Today, there are lots of regulations linked to health and hygiene. Laws cover all sorts of things like sewage disposal, rubbish collection and water supplies. In the Middle Ages, however, there were very few regulations and they were very hard to enforce (no police force yet!) And the quality of food was pretty bad too. There was no such things as a refrigerate and butchers kept their meat on show on their market stalls. In warm weather, the smell of rotting meat must have been terrible… and flies must have been attracted to it from miles around. Some attempts were made to make the city a cleaner place. In 1372, anyone who had filth outside their house could be fined four shillings and there was a ban on throwing anything out of window. Teams of ‘gong farmer’ were employed to collect dung (‘or gong’) from the streets … and then sell it to farmers! Even tradesmen were targeted – a London by-law stated that butchers were not allowed to sell meat that was ‘putrid, rotten and stinking’. “…The streets and lanes through which people had to pass were foul with human faces and the air of the city were poisoned to the great danger of men passing.”

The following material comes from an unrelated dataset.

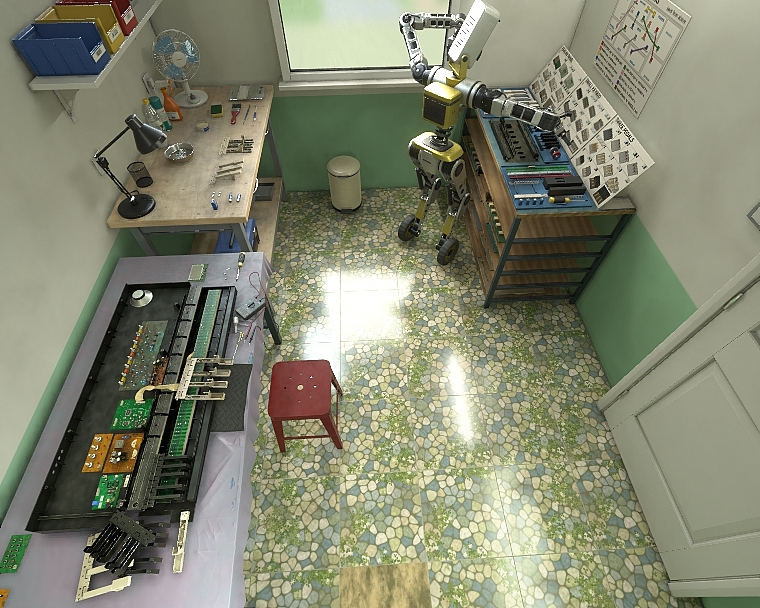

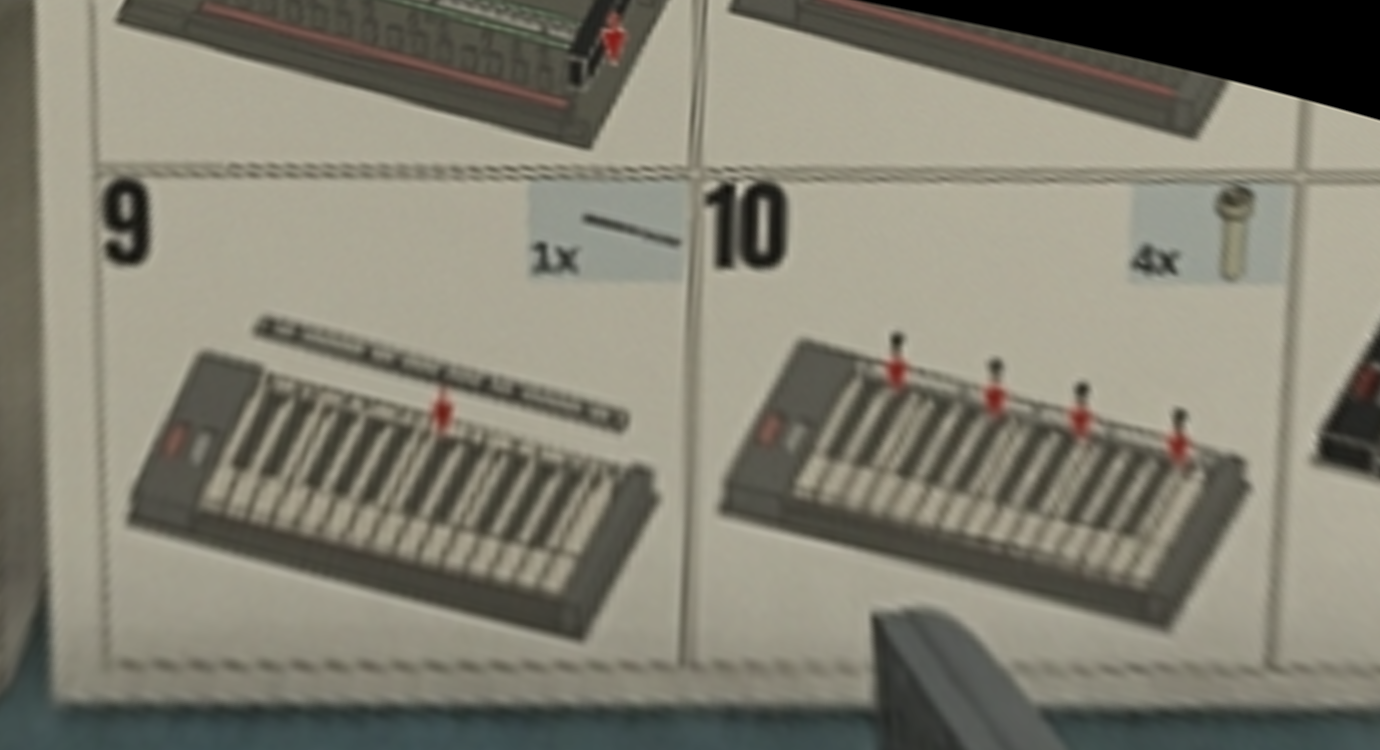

Butchers were put in the pillory (stocks) for selling ‘putrid, rotten, stinking and abominable meat’. The meat was burnt in front of them – Butchers were ordered to use a segregated area for butchering animals. Wide streets had two gutters, one at each side. Narrow streets had one gutter in the middle. By the 1370s there were at least twelve teams of rakers with horses and carts, removing dung from the streets. In 1345 the fine for throwing litter in the street was increased to 2d. In 1372 anyone who had filth outside their house could be fined 4d. Anyone throwing water from a window was fined 2d. There were open sewers carrying refuse to the river – Four women butchers were caught throwing rotten blood and offal into the street. By the 1380s there were at least thirteen common privies in the city. One on Temple Bridge was bought over the Thames. House owners living next to steams built latrines over the streams. Houses away from streams sometimes had their own latrines. In 1391 a latrine built in a house cost £4. The mason dug the pit, and used stone tiles and cement to line it. Butchers carried waste through the streets, loaded it onto boats and threw it into the middle of the river at ebb tide. Wells for fetching water and cesspools for dumping sewage were often close together. Regulations said that cesspools had to be built a certain length from a neighbours soil – Thomas Scott was fined for assaulting two citizen who complained when he urinated in a lane instead of using the common privy 1364 – Two women were arrested for throwing rubbish in the street.